El origen de la poesía

Noel Alejandro Nápoles González
11/4/2019

…las palabras fueron mágicas en un principio
y son devueltas a la magia por la poesía…

Jorge Luis Borges

 

I

Se suele pensar que la poesía es sobreabundancia de la palabra, cuando en realidad sucede lo contrario: la poesía surge allí donde la palabra se revela impotente ante la realidad portentosa. Cuando no se tiene a la mano el vocablo “mariposa”, ¿cómo llamarla sino “flor que vuela”? Cuando queremos expresar la experiencia de “meditar”, ¿por qué no decir que “nos sentamos a volar”? El lenguaje crea, por sí mismo, la poesía. En chino, si combinamos los signos “paja de cereal” con “fuego”, creamos el concepto de “otoño” y, si combinamos éste con el signo de “corazón”, tenemos el de “tristeza. La tristeza es otoño en el corazón: ¿se quiere una metáfora más hermosa? El lenguaje es poesía.

En su origen, la poesía es basta pero sincera, ingenua pero auténtica.
Foto: Internet

 

En su origen, la poesía es basta pero sincera, ingenua pero auténtica. Luego, poco a poco, se va enredando, complejizando, como la propia existencia humana. El hombre es su poesía, y lo es a tal punto que se puede afirmar que la poesía es un producto humano tanto como el hombre es una consecuencia poética.

¿Qué voz tenían mis ancestros? ¿Qué lengua hablaban? ¿Qué poesía cantaban, recitaban, escribían? Da vértigo saber que, tras cada uno de nosotros, hay unas cuarenta mil generaciones. La evolución completa sobrevive en cada uno de nosotros. En mí, están todas las pieles, todas las lenguas, todos los hombres. Soy un fractal de la humanidad, una Babel que olvidó sus lenguas, una piel que oculta un arcoiris. De un modo que la genética delata, toda la humanidad me habita, sólo que mi pequeñez no es capaz de su grandeza.

II

Basta encontrar la Antología de la literatura oral (Biblioteca Básica Universal, Buenos Aires, 1971) para revivir en uno estos fantasmas. En la nota introductoria a este librito, Estela dos Santos advierte que esta recopilación descansa en dos traiciones inevitables: la de convertir en texto la tradición oral, cosa que implica trocar el sonido en signo; la de traducir una lengua ancestral al castellano moderno, hecho que significa modificar el sentido, el ritmo, la rima. Pero aun así vale el intento, sobre todo si contribuye a devolverle al poema su forma cantada. Porque, dice dos Santos, que “o la poesía vuelve a ser canto, o, quizás, la poesía muere”.

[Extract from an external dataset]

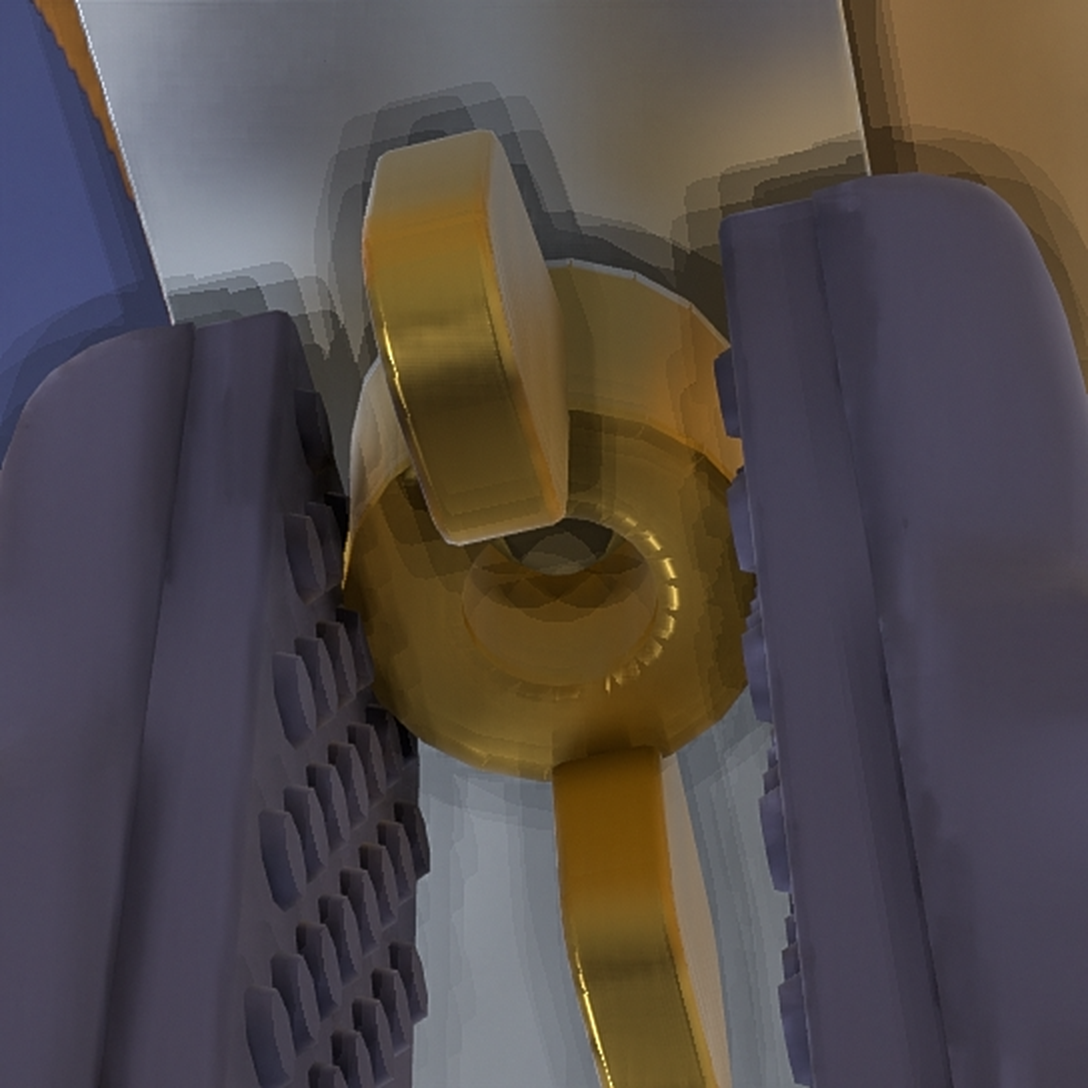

En este volumen, a pesar de su modesta hechura, se reúnen poemas y cuentos de Sudáfrica, de los bataks de Sumatra, de los mangaias de la Polinesia, de los maoríes de Nueva Zelandia, de los canacos de Nueva Guinea, de los ewes del África occidental, de los ashantis de Ghana, de los abaluyias de Kenia, de los winebagos y de los ojibwas de la América del Norte, de los antiguos yugoslavos, islandeses, estonios y españoles. El amor, la muerte, los dioses, el mar, todos los grandes temas de la humanidad aparecen aquí, a la manera de interrogantes sin respuesta, de angustias sin alivio.

Lo primero que encontramos es la leyenda de la anciana que buscaba a Dios. Es del Norte de la antigua Rhodesia y en ella a Dios se le llama Leza El Acosador. Resulta que cierta mujer, a lo largo de su vida, sufrió la dura experiencia de perder, uno a uno, a todos sus seres queridos, padres y hermanos, esposo e hijos. Su existencia parecía un castigo porque todos morían menos ella. Un día decidió ir a ver a El Acosador Leza y pedirle una explicación por tanto sufrimiento. Pensó hallarlo en el cielo pero no lo alcanzó; creyó encontrarlo en los confines del mundo pero no llegó. Dios siempre parecía estar un tanto más allá. Fatigada, llegó un día a cierto sitio donde alguien le preguntó el motivo de su búsqueda insaciable. Luego de escuchar su queja, ese alguien le respondió:

—Nada te ha sucedido que no le haya sucedido a otros. Traemos a Dios sentado en las espaldas, y no hay manera de que podamos sacudirlo.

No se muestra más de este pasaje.